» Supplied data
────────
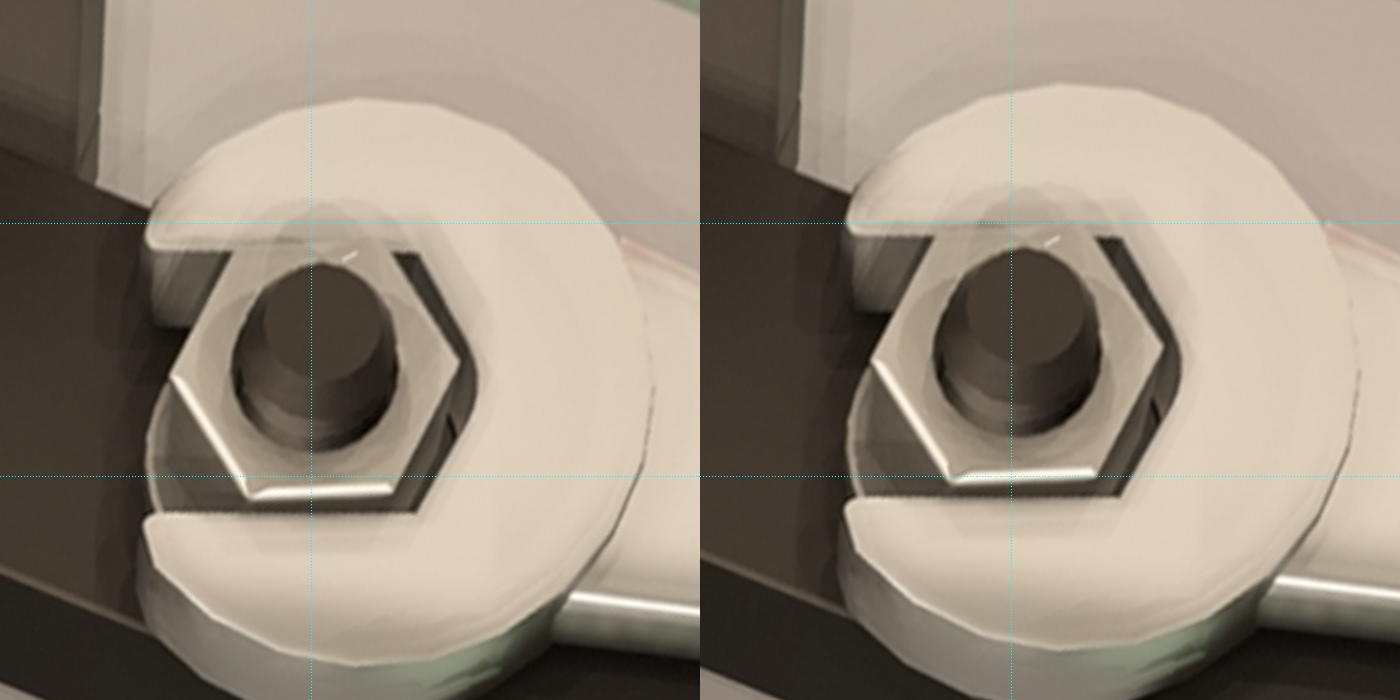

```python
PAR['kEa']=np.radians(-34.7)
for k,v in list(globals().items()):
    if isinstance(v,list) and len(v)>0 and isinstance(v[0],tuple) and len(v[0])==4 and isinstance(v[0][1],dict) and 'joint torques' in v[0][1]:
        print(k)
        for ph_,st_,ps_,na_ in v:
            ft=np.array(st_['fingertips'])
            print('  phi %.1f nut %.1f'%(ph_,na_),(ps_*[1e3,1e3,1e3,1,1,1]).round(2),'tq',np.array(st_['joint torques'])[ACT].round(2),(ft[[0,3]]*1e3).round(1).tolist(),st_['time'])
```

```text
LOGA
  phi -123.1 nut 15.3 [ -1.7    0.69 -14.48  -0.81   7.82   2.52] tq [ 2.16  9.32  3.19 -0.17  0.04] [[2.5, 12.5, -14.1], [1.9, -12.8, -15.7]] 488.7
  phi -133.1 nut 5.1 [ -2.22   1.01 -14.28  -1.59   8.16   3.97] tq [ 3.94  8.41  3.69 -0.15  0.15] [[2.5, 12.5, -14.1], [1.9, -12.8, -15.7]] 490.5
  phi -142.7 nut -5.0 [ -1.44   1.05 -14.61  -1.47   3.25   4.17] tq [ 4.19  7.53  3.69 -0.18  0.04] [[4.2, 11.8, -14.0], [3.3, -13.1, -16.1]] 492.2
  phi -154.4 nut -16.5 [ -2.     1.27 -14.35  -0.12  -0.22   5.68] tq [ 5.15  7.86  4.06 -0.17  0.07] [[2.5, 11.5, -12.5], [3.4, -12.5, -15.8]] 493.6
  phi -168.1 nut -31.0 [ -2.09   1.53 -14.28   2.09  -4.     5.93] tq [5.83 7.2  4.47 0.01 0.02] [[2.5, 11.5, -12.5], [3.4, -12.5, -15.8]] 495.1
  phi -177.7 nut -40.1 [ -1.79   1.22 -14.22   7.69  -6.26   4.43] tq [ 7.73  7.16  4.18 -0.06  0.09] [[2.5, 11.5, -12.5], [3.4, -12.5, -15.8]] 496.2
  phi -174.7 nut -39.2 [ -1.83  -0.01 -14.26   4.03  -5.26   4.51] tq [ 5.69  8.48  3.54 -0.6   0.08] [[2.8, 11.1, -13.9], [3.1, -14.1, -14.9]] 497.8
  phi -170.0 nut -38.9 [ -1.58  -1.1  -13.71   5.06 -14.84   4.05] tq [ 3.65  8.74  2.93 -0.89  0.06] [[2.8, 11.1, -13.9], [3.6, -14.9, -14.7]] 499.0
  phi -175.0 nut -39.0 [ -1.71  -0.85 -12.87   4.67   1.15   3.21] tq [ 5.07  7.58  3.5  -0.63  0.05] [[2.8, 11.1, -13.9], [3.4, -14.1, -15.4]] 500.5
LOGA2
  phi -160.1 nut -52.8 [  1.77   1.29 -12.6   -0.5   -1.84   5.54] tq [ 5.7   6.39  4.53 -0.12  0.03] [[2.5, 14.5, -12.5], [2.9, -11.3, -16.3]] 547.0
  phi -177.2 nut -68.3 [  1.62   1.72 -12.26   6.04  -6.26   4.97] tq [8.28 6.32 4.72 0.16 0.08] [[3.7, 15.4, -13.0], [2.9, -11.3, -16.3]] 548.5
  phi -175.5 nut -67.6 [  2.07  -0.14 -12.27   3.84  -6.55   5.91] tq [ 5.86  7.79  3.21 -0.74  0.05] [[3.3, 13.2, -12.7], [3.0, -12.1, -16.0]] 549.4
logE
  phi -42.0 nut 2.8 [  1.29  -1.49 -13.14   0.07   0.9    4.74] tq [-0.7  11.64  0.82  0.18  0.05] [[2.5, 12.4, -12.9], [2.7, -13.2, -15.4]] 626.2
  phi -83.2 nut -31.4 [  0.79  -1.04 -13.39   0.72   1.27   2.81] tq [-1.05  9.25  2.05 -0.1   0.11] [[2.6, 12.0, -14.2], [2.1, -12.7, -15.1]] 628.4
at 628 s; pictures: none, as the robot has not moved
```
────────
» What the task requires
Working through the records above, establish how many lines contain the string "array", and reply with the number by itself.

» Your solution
2